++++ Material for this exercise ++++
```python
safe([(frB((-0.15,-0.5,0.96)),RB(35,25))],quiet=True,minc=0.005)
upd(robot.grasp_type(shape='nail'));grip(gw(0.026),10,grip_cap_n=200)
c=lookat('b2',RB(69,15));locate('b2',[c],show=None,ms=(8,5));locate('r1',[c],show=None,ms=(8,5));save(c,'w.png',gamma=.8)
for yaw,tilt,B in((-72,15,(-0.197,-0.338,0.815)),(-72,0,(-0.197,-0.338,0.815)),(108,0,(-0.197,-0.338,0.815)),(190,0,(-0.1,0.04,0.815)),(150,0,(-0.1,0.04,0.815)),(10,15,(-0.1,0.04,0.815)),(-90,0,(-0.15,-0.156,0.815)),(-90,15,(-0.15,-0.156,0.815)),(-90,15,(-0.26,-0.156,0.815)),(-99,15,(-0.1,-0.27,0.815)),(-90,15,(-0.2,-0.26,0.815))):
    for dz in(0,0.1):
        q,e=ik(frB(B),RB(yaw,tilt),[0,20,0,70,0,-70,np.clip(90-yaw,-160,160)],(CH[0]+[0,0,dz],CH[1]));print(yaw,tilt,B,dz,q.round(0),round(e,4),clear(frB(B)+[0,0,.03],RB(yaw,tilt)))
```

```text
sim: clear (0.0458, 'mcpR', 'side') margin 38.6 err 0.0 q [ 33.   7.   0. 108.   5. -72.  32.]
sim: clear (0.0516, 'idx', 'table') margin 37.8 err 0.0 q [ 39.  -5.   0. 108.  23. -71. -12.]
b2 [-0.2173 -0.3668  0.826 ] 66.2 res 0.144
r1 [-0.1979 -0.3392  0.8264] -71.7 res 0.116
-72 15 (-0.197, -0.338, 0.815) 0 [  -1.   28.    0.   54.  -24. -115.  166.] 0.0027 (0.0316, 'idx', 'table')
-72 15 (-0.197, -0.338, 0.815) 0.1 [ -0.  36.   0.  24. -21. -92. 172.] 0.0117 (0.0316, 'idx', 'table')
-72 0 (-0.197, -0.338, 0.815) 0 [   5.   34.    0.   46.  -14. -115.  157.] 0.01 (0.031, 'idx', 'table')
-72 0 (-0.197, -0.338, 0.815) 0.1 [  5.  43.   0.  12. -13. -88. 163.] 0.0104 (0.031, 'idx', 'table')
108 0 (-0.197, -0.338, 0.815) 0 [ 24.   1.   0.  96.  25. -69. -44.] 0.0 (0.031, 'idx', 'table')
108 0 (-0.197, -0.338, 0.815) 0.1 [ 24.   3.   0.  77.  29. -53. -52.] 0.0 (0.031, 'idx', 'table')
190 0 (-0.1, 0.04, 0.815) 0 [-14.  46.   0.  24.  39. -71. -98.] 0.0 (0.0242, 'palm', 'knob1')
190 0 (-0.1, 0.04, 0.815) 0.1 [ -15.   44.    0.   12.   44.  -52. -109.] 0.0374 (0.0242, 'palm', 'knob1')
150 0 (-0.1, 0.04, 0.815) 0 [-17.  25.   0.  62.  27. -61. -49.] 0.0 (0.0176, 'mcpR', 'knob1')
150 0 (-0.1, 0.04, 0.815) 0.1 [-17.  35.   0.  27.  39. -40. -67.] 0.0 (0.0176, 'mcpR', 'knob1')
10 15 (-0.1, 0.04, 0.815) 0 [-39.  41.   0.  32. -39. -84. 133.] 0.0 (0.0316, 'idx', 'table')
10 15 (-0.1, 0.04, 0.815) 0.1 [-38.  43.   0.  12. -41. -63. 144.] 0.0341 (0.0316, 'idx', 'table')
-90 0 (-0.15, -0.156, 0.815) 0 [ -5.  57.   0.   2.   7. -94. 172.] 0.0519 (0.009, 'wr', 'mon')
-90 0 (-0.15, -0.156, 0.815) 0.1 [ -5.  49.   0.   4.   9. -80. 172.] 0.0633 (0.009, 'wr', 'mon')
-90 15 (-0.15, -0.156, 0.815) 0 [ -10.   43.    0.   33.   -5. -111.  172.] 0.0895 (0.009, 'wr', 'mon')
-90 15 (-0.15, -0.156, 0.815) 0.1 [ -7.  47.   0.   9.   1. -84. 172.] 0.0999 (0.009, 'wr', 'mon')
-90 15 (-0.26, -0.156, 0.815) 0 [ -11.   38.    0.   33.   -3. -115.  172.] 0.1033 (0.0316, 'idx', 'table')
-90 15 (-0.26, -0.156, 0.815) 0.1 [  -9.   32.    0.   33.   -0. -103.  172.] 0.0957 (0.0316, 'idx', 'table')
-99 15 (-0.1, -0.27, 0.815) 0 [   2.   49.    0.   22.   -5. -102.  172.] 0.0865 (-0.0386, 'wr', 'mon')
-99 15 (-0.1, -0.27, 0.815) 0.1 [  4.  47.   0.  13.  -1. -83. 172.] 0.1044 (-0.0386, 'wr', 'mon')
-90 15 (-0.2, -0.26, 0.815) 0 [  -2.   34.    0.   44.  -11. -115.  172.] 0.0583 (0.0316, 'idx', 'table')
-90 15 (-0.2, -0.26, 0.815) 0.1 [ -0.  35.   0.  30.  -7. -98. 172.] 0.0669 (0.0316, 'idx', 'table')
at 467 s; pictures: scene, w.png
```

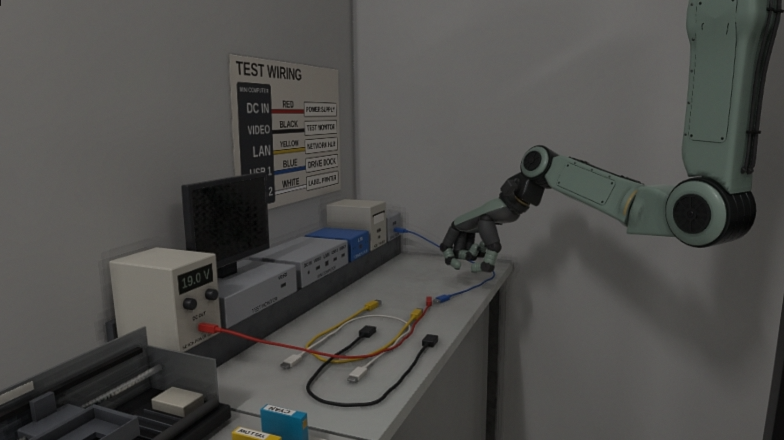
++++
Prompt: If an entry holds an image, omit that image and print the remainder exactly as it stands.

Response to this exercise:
```python
safe([(frB((-0.15,-0.5,0.96)),RB(35,25))],quiet=True,minc=0.005)
upd(robot.grasp_type(shape='nail'));grip(gw(0.026),10,grip_cap_n=200)
c=lookat('b2',RB(69,15));locate('b2',[c],show=None,ms=(8,5));locate('r1',[c],show=None,ms=(8,5));save(c,'w.png',gamma=.8)
for yaw,tilt,B in((-72,15,(-0.197,-0.338,0.815)),(-72,0,(-0.197,-0.338,0.815)),(108,0,(-0.197,-0.338,0.815)),(190,0,(-0.1,0.04,0.815)),(150,0,(-0.1,0.04,0.815)),(10,15,(-0.1,0.04,0.815)),(-90,0,(-0.15,-0.156,0.815)),(-90,15,(-0.15,-0.156,0.815)),(-90,15,(-0.26,-0.156,0.815)),(-99,15,(-0.1,-0.27,0.815)),(-90,15,(-0.2,-0.26,0.815))):
    for dz in(0,0.1):
        q,e=ik(frB(B),RB(yaw,tilt),[0,20,0,70,0,-70,np.clip(90-yaw,-160,160)],(CH[0]+[0,0,dz],CH[1]));print(yaw,tilt,B,dz,q.round(0),round(e,4),clear(frB(B)+[0,0,.03],RB(yaw,tilt)))
```

```text
sim: clear (0.0458, 'mcpR', 'side') margin 38.6 err 0.0 q [ 33.   7.   0. 108.   5. -72.  32.]
sim: clear (0.0516, 'idx', 'table') margin 37.8 err 0.0 q [ 39.  -5.   0. 108.  23. -71. -12.]
b2 [-0.2173 -0.3668  0.826 ] 66.2 res 0.144
r1 [-0.1979 -0.3392  0.8264] -71.7 res 0.116
-72 15 (-0.197, -0.338, 0.815) 0 [  -1.   28.    0.   54.  -24. -115.  166.] 0.0027 (0.0316, 'idx', 'table')
-72 15 (-0.197, -0.338, 0.815) 0.1 [ -0.  36.   0.  24. -21. -92. 172.] 0.0117 (0.0316, 'idx', 'table')
-72 0 (-0.197, -0.338, 0.815) 0 [   5.   34.    0.   46.  -14. -115.  157.] 0.01 (0.031, 'idx', 'table')
-72 0 (-0.197, -0.338, 0.815) 0.1 [  5.  43.   0.  12. -13. -88. 163.] 0.0104 (0.031, 'idx', 'table')
108 0 (-0.197, -0.338, 0.815) 0 [ 24.   1.   0.  96.  25. -69. -44.] 0.0 (0.031, 'idx', 'table')
108 0 (-0.197, -0.338, 0.815) 0.1 [ 24.   3.   0.  77.  29. -53. -52.] 0.0 (0.031, 'idx', 'table')
190 0 (-0.1, 0.04, 0.815) 0 [-14.  46.   0.  24.  39. -71. -98.] 0.0 (0.0242, 'palm', 'knob1')
190 0 (-0.1, 0.04, 0.815) 0.1 [ -15.   44.    0.   12.   44.  -52. -109.] 0.0374 (0.0242, 'palm', 'knob1')
150 0 (-0.1, 0.04, 0.815) 0 [-17.  25.   0.  62.  27. -61. -49.] 0.0 (0.0176, 'mcpR', 'knob1')
150 0 (-0.1, 0.04, 0.815) 0.1 [-17.  35.   0.  27.  39. -40. -67.] 0.0 (0.0176, 'mcpR', 'knob1')
10 15 (-0.1, 0.04, 0.815) 0 [-39.  41.   0.  32. -39. -84. 133.] 0.0 (0.0316, 'idx', 'table')
10 15 (-0.1, 0.04, 0.815) 0.1 [-38.  43.   0.  12. -41. -63. 144.] 0.0341 (0.0316, 'idx', 'table')
-90 0 (-0.15, -0.156, 0.815) 0 [ -5.  57.   0.   2.   7. -94. 172.] 0.0519 (0.009, 'wr', 'mon')
-90 0 (-0.15, -0.156, 0.815) 0.1 [ -5.  49.   0.   4.   9. -80. 172.] 0.0633 (0.009, 'wr', 'mon')
-90 15 (-0.15, -0.156, 0.815) 0 [ -10.   43.    0.   33.   -5. -111.  172.] 0.0895 (0.009, 'wr', 'mon')
-90 15 (-0.15, -0.156, 0.815) 0.1 [ -7.  47.   0.   9.   1. -84. 172.] 0.0999 (0.009, 'wr', 'mon')
-90 15 (-0.26, -0.156, 0.815) 0 [ -11.   38.    0.   33.   -3. -115.  172.] 0.1033 (0.0316, 'idx', 'table')
-90 15 (-0.26, -0.156, 0.815) 0.1 [  -9.   32.    0.   33.   -0. -103.  172.] 0.0957 (0.0316, 'idx', 'table')
-99 15 (-0.1, -0.27, 0.815) 0 [   2.   49.    0.   22.   -5. -102.  172.] 0.0865 (-0.0386, 'wr', 'mon')
-99 15 (-0.1, -0.27, 0.815) 0.1 [  4.  47.   0.  13.  -1. -83. 172.] 0.1044 (-0.0386, 'wr', 'mon')
-90 15 (-0.2, -0.26, 0.815) 0 [  -2.   34.    0.   44.  -11. -115.  172.] 0.0583 (0.0316, 'idx', 'table')
-90 15 (-0.2, -0.26, 0.815) 0.1 [ -0.  35.   0.  30.  -7. -98. 172.] 0.0669 (0.0316, 'idx', 'table')
at 467 s; pictures: scene, w.png
```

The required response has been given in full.